Fire up the barbecue about 30 minutes before you want to begin cooking. Grill the cheeseburgers when the coals are gray. Arrange the chicken in a basket, set out the rest of the food, and dig in.
Salt, spray, sea air, and warm sand underfoot are all the pleasant sensations of a day at the beach which stir cravings for good and hearty food. A perfect refreshment is a traditional beach-blanket banquet, complete with charcoal-grilled corn on the cob. You can prepare this picnic to feed a crowd or simply the family on any summertime trip to the beach. For a small group, you may want to take only half of the salad and leave the rest at home for a midweek supper.
Crunchy Egg Dip
Red Onion Slices
Barbecued Corn on the Cob
Mixed Bean & Artichoke Salad
Honey Applesauce Cupcakes
Beverages of Your Choice
Bake the cupcakes on the day of the picnic or bake them ahead of time and then freeze them. If they are frozen then let them thaw to room temperature on the morning of the outing.

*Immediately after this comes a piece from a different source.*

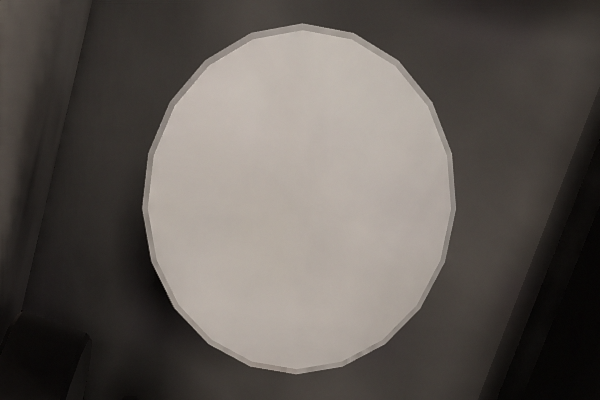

Frost them after they have thawed (if you are frosting them). Prepare the bean salad a day ahead and refrigerate it so the vegetables have time to marinate. Hard-cook the eggs for the salad garnish and the egg dip at the same time. On the morning of departure, slice the onions and tomatoes, and prepare the lettuce leaves; seal them in individual plastic bags or in small containers. Then prepare the egg dip and get the corn ready. Refrigerate the food that needs to be kept cold before packing it in the cooler. Have ready one or more large bags of potato chips and enough hamburger patties and French rolls for your picnicking party. You’ll also need a portable barbecue; potholders, a spatula, and tongs; and charcoal, charcoal starter, and fireplace matches.

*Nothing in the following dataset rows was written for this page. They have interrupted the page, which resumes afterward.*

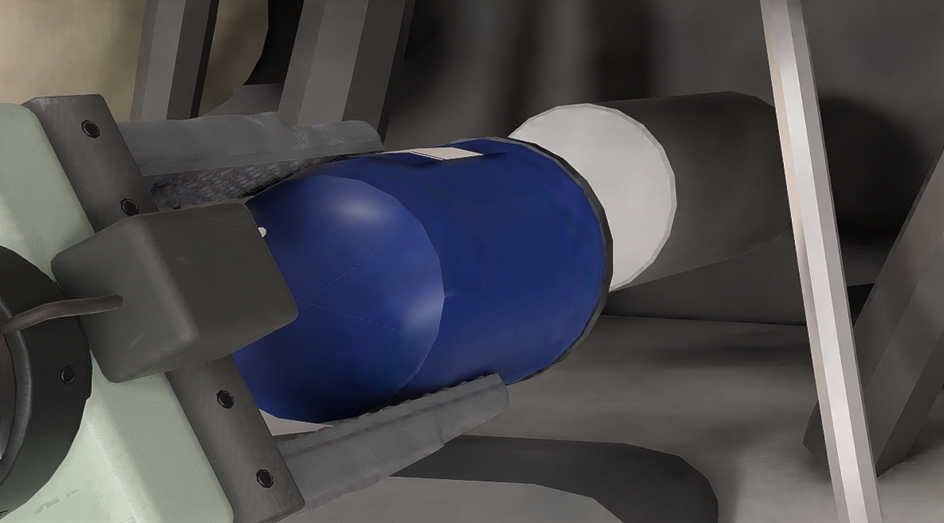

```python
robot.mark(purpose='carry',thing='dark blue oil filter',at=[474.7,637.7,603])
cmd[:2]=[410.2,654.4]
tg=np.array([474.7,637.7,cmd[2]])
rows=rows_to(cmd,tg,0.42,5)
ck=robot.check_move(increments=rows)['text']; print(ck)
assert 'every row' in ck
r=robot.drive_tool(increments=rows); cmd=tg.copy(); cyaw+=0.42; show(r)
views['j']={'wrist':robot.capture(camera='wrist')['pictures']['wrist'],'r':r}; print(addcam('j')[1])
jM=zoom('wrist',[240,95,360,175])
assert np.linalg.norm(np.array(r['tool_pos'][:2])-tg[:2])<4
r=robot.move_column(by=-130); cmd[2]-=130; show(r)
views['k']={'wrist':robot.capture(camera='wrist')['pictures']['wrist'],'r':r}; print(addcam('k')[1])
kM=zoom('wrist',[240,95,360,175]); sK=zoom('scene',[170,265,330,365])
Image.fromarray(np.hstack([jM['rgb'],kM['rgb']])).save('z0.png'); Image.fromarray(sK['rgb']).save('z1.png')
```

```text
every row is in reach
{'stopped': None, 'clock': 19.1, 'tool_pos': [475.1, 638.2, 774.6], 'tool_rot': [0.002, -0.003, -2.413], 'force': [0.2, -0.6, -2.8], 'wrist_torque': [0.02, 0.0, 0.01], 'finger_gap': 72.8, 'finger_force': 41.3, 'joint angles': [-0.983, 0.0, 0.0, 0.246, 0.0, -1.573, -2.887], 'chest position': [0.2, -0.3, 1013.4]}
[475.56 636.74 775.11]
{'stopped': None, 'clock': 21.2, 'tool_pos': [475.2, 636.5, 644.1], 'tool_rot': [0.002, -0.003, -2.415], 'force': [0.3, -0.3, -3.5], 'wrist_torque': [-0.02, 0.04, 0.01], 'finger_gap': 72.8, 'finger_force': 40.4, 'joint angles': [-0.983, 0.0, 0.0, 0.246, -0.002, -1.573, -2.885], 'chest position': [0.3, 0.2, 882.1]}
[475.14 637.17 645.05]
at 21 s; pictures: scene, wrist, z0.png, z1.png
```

Packing Your Picnic: Place the chilled beverages in the bottom of a roomy cooler. On top, pack the ears of corn and the egg dip. Tuck in the parcels containing the hamburger patties, garnishes for the salad, hamburger condiments, and butter for the corn. Carry all of the barbecue equipment in a sturdy box. In a roomy basket, pack the unbreakable items first, including serving spoons for the salad, a bottle opener, salt and pepper, and a knife for the rolls (unless they’re presliced). Fit in the cupcakes and the salad. Place the rolls and potato chips on top. For a sandy picnic, it’s always wise to carry extra paper plates, napkins, and pre-moistened towelettes.
At the Site: Start the charcoal about half an hour before you want to begin cooking; wait until the coals turn gray before grilling the meat and corn. Meanwhile, spread the blanket and let people nibble on potato chips and dip. If your site is very sandy or some of your guests are quite young, you may prefer to wait until the hamburgers and corn are almost ready before you unpack the rest of the food. Before serving the salad, stir it well; then garnish it with the egg slices, if desired, and artichokes.